The Supreme Court of Texas ("Court") recently held that a liquidated damages provision in a contract for renewable energy was unenforceable because it operated as a penalty without having any reasonable relationship to actual damages.1

In 2000, FPL Energy, LLC, a predecessor of NextEra Energy, Inc. ("FPL"), contracted with Luminant Energy Company, LLC ("Luminant") to sell electricity and renewable energy credits ("RECs") generated by three of FPL's wind farms. FPL fell behind in its contractual commitment to deliver stated quantities of electricity and RECs as a result of grid congestion and curtailment by the state regulators. With respect to REC deliveries, FPL failed to deliver 580,000 RECs to Luminant over a period of four years. Under the parties' contract, if FPL failed to deliver RECs, then FPL would owe a liquidated damages payment to Luminant equal to (i) the deficiency of RECs, multiplied by (ii) the lesser of $50 per REC or twice the annual average market value of a REC as determined by the Public Utility Commission of Texas ("PUCT"). At the time Luminant calculated the liquidated damages payment allegedly owed by FPL, the PUCT declined Luminant's request for a REC market value determination. As a result, Luminant based its liquidated damages calculation on the $50 per REC metric and claimed that FPL owed damages equal to $29 million.

Despite the uncertainty surrounding the correct market value of the RECs, the Court held that Luminant's approach strayed too far from the standard of a reasonable calculation of damages. According to the Court, if "liquidated damage provisions operate with no rational relationship to actual damages, thus rendering the provisions unreasonable in light of actual damages, they are unenforceable."2 The Court noted that the market rate for RECs at the time of FPL's under-deliveries fluctuated between $4 and $14 per REC. If these values were doubled according to the liquidated damages provision in the parties' contract, this would have yielded a range of $8-$28 per REC instead of the $50 per REC used in Luminant's calculations.

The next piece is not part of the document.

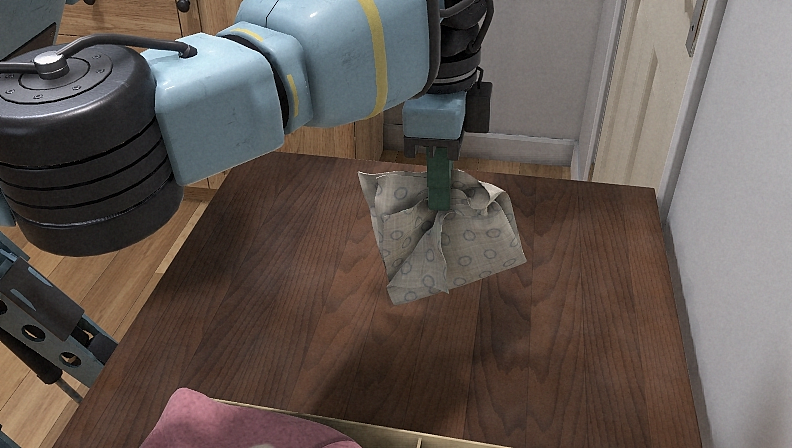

The FPL decision serves as a reminder that parties should be cautious when drafting liquidated damages provisions to ensure that (i) the market price used to calculate the damages will be readily ascertainable, and (ii) the liquidated damages include a fair market mechanism that will not be construed as a penalty payment.

Footnotes

1. FPL Energy, LLC v. TXU Portfolio Mgmt. Co., L.P., No. 11-0050 (Tex. Mar. 21, 2014).

2. Id. at 24.

This article is presented for informational purposes only and is not intended to constitute legal advice.